Reliability Analysis of Deep-Water Floating Structures

Allin Cornell (associated P.I.), Satya Kumar (graduate student)

1. Joint metocean criteria for deep-water sites,
2. Evaluation and propagation of uncertainty in structural and hydrodynamic properties (loads, damping, etc.),
3. Comparison of analytical models with wave tank data,
4. Parametric reliability analysis across different response quantities, structural concepts, and sites, and
5. Calibration of probability-based design codes for floating structures.

 

1. Efficient prediction of response extremes and fatigue; can include nonlinear diffraction loads from M.H. Kim program and/or WAMIT, both at OTRC,
2. Base case uses OTRC theme structure,
3. Analytical models calibrated from wave tank results,
4. Decoupled metocean criteria can be used by other investigators for different responses, other concepts,
5. Contours of critical wave parameters useful to suggest experimental design of wave tank studies.

 

1. Metocean Environmental Statistics: Joint wind-wave-current probability distributions have been estimated for a generic Gulf of Mexico site. These parallel models used in a recent JIP on TLP code calibration,
2. 100-Year Joint Contours: With newly developed concepts from first-order reliability methods (FORM), 100-year wind-wave-current contours have been found. Based on FORM these contours will contain the 100-year response, regardless of structural model or response quantity,
3. Stochastic Analysis of Extreme Response: Non-Gaussian random process models are developed to estimate extreme and fatigue statistics analytically, avoiding need for costly response simulation,
4. Reliability Analysis and Code Calibration: Results of FORM studies are used to calibrate deterministic design rules for floating structures.

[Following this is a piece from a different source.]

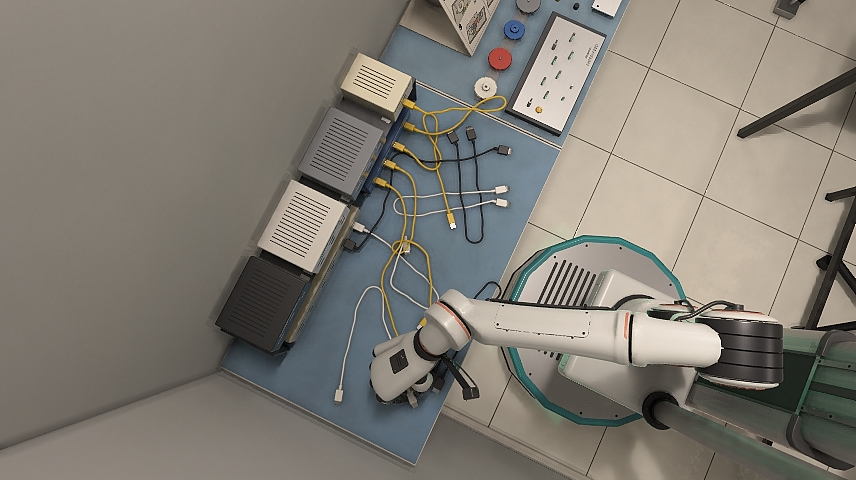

Significant research in floating structure reliability is carried out by the oil industry itself, risk management consultants (e.g., Risk Eng. Inc.) and ship classification agencies (e.g., ABS, DNV, Bureau Veritas, Germanicher Lloyd.) Related university work in both basic hydrodynamics (e.g., MIT, U. Michigan) and reliability applications (e.g., UC Berkeley, Norwegian Inst. Tech., Stanford).

Joint contours decouples environment and response; convenient basis for joint criteria in codified design (e.g., API-2T floating structure recommendations). Efficient prediction of response statistics aids (a) understanding of complex nonlinear hydrodynamic models; (b) comparison with wave tank data; (c) study across different concepts, sites.

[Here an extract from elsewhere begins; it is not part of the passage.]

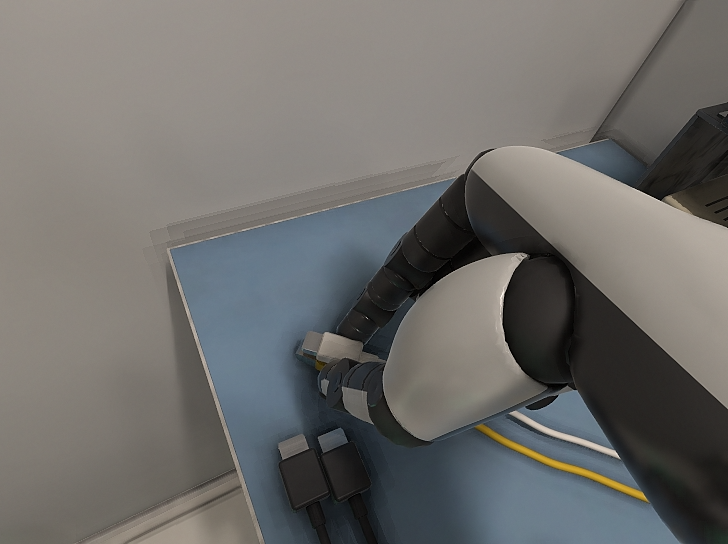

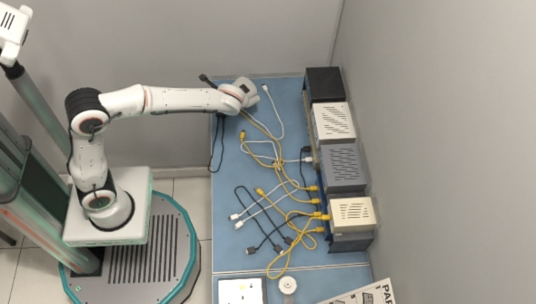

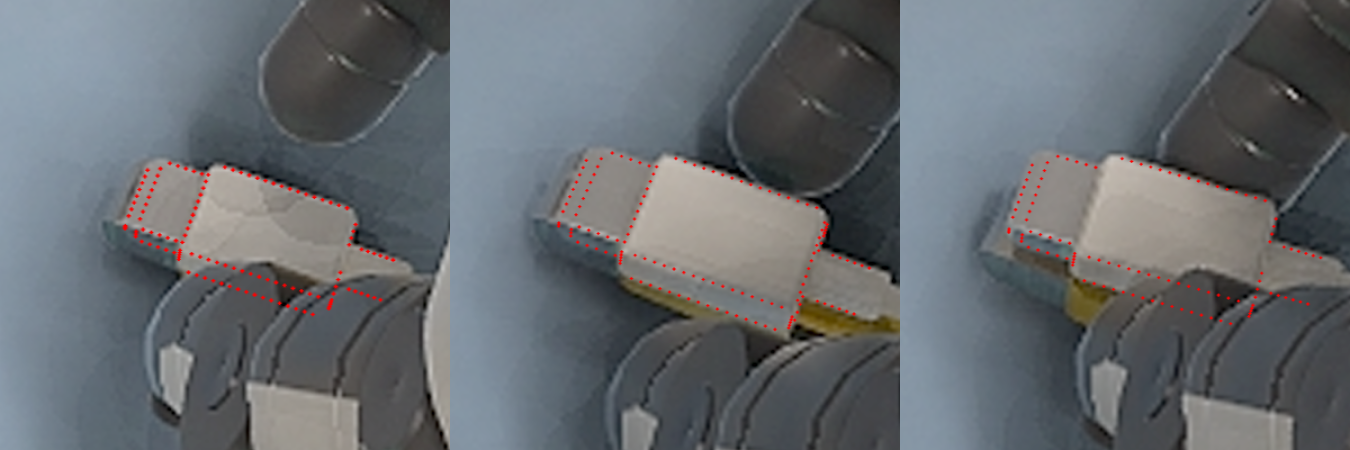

October 1993 to September 1997

Most of the project efforts have been directed towards the OTRC researchers and their students providing:

1. Reliability software SHASYS for FORM analysis,
2. Limit state routines, modeling extremes and fatigue, for use in FORM codes(SHASYS, PROBAN),
3. The routine HERTRA to model nonlinear vibrations, applied at OTRC to model collisions between pairs of flexible cylinders,
4. A routine with metocean probability model for Gulf of Mexico site, also suited for use in FORM,
5. Post-processor TFPOP, combining 2nd-order hydrodynamic loads with user-defined 6DOF structural model,
6. The algorithm IFORM, which produces environmental contours for experimental design and prediction of floating structure response.

Project results included at Hydrodynamics Workshop (April 1994), Stanford Affiliates Meeting (May 1994). In-house Industry tutorials, research overviews: Statoil, Saga, Norks Hydro (Summer 1994, 1995 in Norway), Mobil (Jan. 1995), Chevron (March 1995), Exxon (June 1995). Research results presented in scholarly publications and reports.